I figured that I would go on wondering. God never explained Himself to Job. If God didn’t give Job an explanation, why would I think He’d give me one?
Quite a few people had quoted Romans 8:28 to me in the weeks since the murders. I had heard, “God works all things together for good for those who love Him,” more times than I could count. But if that was true, I wanted to know the why and how of it. I wanted to know why God felt it necessary to t
ake my family from me. And I wanted to know why He’d made me go on living.
But God wasn’t talking.
COUNSELING
I knew I had to talk to someone. So when Bryan, my boss at Praxair, suggested I get into counseling, I didn’t argue. I wasn’t comfortable with the idea of sharing my thoughts and feelings with a total stranger, but I knew that if I didn’t get help soon, I’d either change my mind and go through with my suicide plans, or I’d go off the deep end and wind up hospitalized. I figured that I didn’t have anything to lose by seeing a counselor.

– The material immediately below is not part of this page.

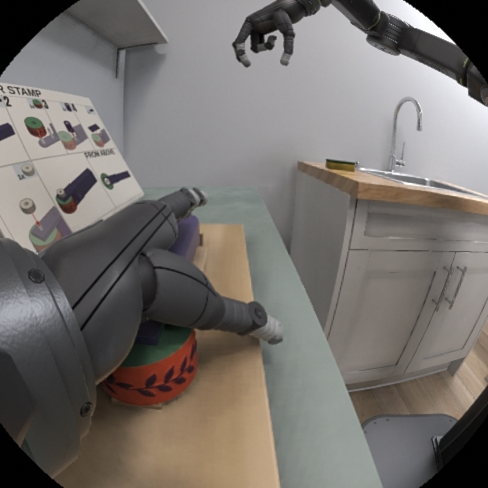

Although I hadn’t yet returned to wrok at Praxair, Bryan kindly set up an appointment with a counselor named Steve. Steve’s office was in Greenville, so it was convenient and easy to find. Mary took me to my first appointment because I didn’t have a car and my doctor hadn’t yet cleared me to drive after my surgery.
Steve looked nothing like what I had expected. He was in his mid-to-late fifties, had a full beard, and wore boots and blue jeans. He was definitely my kind of guy. Steve told me that he was a Vietnam vet. He’d been wounded there and had nearly lost his life. I knew from then on that I could talk to him, because he had seen more than his share of pain and death. He had experienced horrific things and had managed to recover. If anybody could understand the horror I had lived through, I believed Steve could.
He began by assuring me that whatever was discussed in that room would remain in that room. Nothing I said would come back to haunt me. Then Steve encouraged me to start talking. Whatever fear I had felt at the prospect of counseling melted away in the calm, reassuring atmosphere of Steve’s office, and I began to tell him what happened that unspeakable night.
As I talked, it all started to pour out. All the anger I felt at Charlie Wilkinson and Charles Waid came gushing out of me like water from a fire hose. The pain came out too. I wept as I told him about losing my precious family and how much it hurt to think about what had happened to them. I shared my confusion about the possibility of Erin’s involvement and about how helpless I felt.